#### Solar insolation in Switzerland

Solar insolation at any point of the Earth’s surface has a maximum of about 1025 W/m², measured on one square metre perpendicular to sunrays. Since the Earth’s surface is curved, the further a location is from the equator, the more surface area is required to achieve this irradiation – to be more precise, 1025 W is received by a surface area 1m x 1/(cosine of the latitude). The geometry of a curved surface is more complicated, but for the purposes of our calculation this is accurate enough. Switzerland lies at between 45.8° and 47.7°, or on average 46.75° (approximately at the level of Berne, which is at 46.5° North).

The surface area equivalent (SA_{eq}) is on average for Switzerland: 1.0m x 1/(cos46.75) = 1.46m^{2}, meaning that each 1.46m^{2} surface area parallel to the ground in full sunlight receives 1025 W/m² as a yearly average. Throughout the year, any point on the Earth’s surface changes its orientation towards the sun, which gives rise to the seasons. Since the Earth’s axial tilt is 23.4°, Berne’s angle of inclination to incoming sunrays varies from 23.1° to 69.9°. This then suggests that Berne’s SA_{eq} varies from 1.09m^{2} in mid-summer to 2.9m^{2} in mid-winter. In Palermo (38° north), the average SA_{eq} = 1.27m^{2}. In Berlin (52.3° north), SA_{eq} = 1.64m^{2}.
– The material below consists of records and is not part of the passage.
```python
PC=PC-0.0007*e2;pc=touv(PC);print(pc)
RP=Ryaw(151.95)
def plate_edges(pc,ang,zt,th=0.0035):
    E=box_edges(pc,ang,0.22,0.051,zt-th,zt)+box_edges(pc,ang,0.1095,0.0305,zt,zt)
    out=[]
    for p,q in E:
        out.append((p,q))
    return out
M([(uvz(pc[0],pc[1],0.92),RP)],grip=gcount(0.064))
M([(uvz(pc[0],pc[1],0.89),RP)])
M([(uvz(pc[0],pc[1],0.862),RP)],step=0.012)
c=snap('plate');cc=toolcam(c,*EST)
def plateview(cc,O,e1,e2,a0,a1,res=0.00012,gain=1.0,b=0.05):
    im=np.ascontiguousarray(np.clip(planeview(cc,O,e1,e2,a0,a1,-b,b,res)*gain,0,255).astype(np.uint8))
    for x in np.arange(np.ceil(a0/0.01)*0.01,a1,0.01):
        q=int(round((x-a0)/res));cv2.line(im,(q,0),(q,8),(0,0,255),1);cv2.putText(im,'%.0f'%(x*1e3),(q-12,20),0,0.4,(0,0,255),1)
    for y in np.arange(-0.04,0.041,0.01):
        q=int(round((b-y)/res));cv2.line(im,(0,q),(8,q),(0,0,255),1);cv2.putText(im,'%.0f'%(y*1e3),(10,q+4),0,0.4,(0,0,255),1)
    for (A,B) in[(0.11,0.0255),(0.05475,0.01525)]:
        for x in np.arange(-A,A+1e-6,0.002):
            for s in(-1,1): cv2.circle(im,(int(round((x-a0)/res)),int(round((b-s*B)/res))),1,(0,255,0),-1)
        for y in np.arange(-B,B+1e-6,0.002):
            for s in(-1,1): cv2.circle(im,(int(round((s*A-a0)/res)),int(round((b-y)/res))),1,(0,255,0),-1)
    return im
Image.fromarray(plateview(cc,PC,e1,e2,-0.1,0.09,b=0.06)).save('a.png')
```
Given that Switzerland has a surface area of 41,285km^{2} (41.29 x 10^{9}m^{2}), the total average irradiation is (41.29 x 10^{9}) x cos(46.75°) x 1025 W/m² = 29.0 x 10^{12} Watts = 29.0 TW. This means that the average total solar irradiation at noon on a cloudless day is 29 million megawatts. But how does this translate into total energy that is available over a year?

Intensity of solar radiation varies by season, cloud cover, and time of day. We can ignore the seasonal variation, because 29.14 TW is the average over the year. The number of hours of sunlight over Berne is around 42% of the 4380 daylight hours, or 1840 hours of sunshine per year (long-term average). Since the Sun moves across the sky during the day, its intensity on any surface area ranges from zero to full, or a rough average of about 50% of the maximum daily average. This means that we can count 920 full-insolation equivalent hours over a year.

Assuming Berne’s insolation is the average for Switzerland, and a full-insolation hour in Switzerland provides 29.0 x 10^{12} Wh over the whole country, then 920 hours provides 920 x 29.0 x 10^{12} = 2.7 x 10^{16}Wh in a year, or 27,000 TWh. By comparison, Switzerland consumed 58.24 TWh of electricity from all sources in 2016 (total generation was 61.6 TWh, and the excess was grid losses and trade imbalance). Solar insolation is 460 times electricity consumption. Obviously, not all of solar insolation can be converted to electricity, but if Switzerland can tap and effectively convert 0.22% of it, it would not need any other power source, and just 0.08% would replace all nuclear power.

The efficiency of the newest generation of silicon-crystalline solar cells is about 18%. This means that 18% of radiation is converted to electricity by a new, clean solar panel. Panels typically lose 20% of their efficiency over their 20 year lifespan, and are not always maintained optimally, so we can use 15% as an approximate average efficiency. This means that 27,000 TWh of solar insolation could be converted to about 4000 TWh of electricity, which is 69 times consumption. Incidently, this ignores that fact that there are more efficient ways of utilising solar energy, such as solar thermal (using the thermal energy directly for heating), and fuel generation.